Meski demikian, penting untuk selalu mengikuti perkembangan informasi terbaru dan berkonsultasi dengan dokter atau ahli gizi jika memiliki kekhawatiran khusus. Apalagi jika Anda memiliki riwayat kesehatan tertentu atau sedang mengonsumsi obat-obatan.
Bagaimana Cara Mengurangi Konsumsi Aspartam?
Jika Anda merasa khawatir dengan konsumsi aspartam, ada beberapa langkah yang bisa Anda lakukan untuk menguranginya. Pertama, perhatikan label makanan dan minuman yang Anda beli. Aspartam biasanya tercantum sebagai salah satu bahan tambahan makanan.

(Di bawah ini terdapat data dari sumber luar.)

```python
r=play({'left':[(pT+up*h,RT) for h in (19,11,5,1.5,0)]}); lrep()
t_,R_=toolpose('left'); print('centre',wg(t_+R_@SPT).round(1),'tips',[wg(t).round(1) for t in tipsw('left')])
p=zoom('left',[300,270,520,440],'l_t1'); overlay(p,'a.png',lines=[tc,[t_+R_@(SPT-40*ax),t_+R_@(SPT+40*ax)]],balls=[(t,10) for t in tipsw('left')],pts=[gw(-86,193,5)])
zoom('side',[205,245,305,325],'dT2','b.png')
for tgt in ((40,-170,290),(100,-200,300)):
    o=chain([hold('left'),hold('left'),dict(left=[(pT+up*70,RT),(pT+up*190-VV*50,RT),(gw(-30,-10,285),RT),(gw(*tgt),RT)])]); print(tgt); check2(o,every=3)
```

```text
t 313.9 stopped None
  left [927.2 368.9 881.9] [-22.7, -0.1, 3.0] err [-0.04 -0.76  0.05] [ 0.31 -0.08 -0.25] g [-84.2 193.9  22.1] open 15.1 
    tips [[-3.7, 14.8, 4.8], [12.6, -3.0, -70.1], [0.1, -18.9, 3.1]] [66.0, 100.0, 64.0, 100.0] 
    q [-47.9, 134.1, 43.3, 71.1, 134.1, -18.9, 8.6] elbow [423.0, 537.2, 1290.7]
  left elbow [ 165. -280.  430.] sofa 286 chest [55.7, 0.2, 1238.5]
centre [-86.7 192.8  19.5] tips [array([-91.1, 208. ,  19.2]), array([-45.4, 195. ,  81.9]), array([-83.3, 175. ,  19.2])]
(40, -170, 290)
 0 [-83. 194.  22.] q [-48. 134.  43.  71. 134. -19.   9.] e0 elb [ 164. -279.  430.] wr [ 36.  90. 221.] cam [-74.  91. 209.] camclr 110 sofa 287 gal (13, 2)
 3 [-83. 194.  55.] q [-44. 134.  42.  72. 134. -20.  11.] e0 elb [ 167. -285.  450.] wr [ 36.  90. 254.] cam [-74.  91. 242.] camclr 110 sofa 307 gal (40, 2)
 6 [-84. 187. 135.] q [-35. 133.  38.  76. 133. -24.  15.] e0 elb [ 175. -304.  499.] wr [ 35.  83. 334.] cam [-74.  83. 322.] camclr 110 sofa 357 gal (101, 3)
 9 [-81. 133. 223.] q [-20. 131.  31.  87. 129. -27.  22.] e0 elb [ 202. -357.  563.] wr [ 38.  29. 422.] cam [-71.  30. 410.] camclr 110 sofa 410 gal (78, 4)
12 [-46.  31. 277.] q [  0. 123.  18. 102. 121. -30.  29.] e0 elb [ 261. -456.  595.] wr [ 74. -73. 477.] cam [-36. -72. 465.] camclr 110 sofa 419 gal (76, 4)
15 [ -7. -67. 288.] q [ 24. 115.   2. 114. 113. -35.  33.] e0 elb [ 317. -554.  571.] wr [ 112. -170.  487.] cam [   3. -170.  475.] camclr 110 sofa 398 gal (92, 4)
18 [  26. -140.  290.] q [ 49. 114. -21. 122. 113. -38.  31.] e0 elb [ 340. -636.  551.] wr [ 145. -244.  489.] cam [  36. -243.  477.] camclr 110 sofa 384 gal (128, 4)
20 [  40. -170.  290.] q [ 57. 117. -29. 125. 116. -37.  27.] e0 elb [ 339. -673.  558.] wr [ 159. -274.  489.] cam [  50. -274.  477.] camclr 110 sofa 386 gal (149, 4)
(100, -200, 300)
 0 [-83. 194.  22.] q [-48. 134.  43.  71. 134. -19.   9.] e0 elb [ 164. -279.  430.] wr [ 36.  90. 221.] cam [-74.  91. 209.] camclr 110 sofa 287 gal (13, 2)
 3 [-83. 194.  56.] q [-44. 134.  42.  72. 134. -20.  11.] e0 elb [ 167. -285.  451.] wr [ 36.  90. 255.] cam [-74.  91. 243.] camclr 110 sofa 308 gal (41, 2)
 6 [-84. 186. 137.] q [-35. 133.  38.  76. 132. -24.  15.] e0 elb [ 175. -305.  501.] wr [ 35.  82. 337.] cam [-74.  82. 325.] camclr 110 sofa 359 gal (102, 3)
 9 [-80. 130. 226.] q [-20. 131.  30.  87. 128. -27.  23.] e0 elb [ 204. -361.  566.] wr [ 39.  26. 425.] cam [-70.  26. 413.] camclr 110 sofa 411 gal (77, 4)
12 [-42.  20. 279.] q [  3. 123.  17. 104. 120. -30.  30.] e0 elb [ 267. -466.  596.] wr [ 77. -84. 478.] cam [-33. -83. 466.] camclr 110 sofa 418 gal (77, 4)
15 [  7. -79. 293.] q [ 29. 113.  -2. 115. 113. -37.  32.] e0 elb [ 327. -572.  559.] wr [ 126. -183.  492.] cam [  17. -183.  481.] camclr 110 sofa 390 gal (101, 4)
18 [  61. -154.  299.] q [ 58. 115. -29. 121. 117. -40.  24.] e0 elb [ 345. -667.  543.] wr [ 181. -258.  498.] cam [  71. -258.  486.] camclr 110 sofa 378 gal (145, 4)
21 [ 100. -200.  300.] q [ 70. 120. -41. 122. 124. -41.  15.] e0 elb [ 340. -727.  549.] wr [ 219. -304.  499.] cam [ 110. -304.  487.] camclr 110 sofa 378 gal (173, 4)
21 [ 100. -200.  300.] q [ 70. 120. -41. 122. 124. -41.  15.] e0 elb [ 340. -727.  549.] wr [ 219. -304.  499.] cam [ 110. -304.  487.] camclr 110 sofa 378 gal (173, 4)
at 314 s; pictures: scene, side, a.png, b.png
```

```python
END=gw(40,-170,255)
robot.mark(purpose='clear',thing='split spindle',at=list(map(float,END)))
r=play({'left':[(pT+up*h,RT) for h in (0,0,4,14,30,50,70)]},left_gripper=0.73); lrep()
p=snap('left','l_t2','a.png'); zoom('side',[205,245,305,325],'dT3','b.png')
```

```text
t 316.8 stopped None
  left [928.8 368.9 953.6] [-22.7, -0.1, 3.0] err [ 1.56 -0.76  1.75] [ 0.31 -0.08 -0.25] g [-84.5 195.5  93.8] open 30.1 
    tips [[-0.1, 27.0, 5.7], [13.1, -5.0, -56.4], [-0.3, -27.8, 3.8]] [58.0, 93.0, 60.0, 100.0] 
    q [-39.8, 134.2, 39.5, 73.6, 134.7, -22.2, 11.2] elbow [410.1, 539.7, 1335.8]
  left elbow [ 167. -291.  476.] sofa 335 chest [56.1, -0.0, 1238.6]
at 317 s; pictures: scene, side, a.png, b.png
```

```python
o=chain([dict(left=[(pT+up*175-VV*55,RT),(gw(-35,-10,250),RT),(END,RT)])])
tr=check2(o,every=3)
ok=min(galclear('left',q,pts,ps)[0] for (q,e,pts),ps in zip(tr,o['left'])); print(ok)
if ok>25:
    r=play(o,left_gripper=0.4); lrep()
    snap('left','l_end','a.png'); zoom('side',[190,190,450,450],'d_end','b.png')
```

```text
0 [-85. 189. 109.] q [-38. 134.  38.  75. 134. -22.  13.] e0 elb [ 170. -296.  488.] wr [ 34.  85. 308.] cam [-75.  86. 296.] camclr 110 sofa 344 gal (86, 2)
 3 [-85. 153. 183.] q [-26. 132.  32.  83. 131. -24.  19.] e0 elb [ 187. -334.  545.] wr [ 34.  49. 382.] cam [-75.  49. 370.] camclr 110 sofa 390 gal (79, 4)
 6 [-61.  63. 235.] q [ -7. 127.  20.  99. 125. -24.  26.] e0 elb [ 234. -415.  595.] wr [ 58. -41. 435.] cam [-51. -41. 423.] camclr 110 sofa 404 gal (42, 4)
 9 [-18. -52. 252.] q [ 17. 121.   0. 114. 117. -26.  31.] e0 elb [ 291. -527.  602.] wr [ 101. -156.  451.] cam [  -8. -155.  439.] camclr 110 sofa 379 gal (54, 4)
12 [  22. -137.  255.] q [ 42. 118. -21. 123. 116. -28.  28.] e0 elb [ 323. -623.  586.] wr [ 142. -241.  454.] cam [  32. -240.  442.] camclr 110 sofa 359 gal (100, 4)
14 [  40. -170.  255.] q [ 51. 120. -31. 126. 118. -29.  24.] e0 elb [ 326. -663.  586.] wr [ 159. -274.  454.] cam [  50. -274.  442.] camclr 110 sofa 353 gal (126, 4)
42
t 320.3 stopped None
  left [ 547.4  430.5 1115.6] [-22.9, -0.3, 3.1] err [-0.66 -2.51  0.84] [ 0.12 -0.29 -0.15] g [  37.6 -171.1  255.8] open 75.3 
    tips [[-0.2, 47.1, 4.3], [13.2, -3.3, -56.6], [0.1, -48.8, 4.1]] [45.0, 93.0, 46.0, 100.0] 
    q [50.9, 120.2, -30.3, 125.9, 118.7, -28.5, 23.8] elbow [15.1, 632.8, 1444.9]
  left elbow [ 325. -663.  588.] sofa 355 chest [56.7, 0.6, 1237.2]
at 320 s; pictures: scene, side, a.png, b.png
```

Kedua, cobalah untuk mengurangi konsumsi minuman ringan diet dan makanan olahan yang mengandung pemanis buatan. Anda bisa menggantinya dengan air putih, teh tanpa gula, atau buah-buahan segar. Memasak makanan sendiri di rumah juga bisa menjadi cara yang baik untuk mengontrol bahan-bahan yang Anda konsumsi.
Ketiga, pertimbangkan alternatif pemanis alami seperti stevia atau madu. Namun, ingatlah bahwa semua pemanis, baik alami maupun buatan, sebaiknya dikonsumsi dalam jumlah yang wajar. Konsumsi gula berlebihan, meskipun berasal dari sumber alami, juga tidak baik untuk kesehatan.
Kesimpulannya, aspartam adalah pemanis buatan yang telah lama digunakan dan terus dikaji keamanannya. Selama dikonsumsi dalam batas aman yang ditetapkan oleh badan kesehatan, aspartam umumnya dianggap aman. Namun, penting untuk selalu mendapatkan informasi yang akurat dan mempertimbangkan kondisi kesehatan pribadi sebelum mengonsumsinya.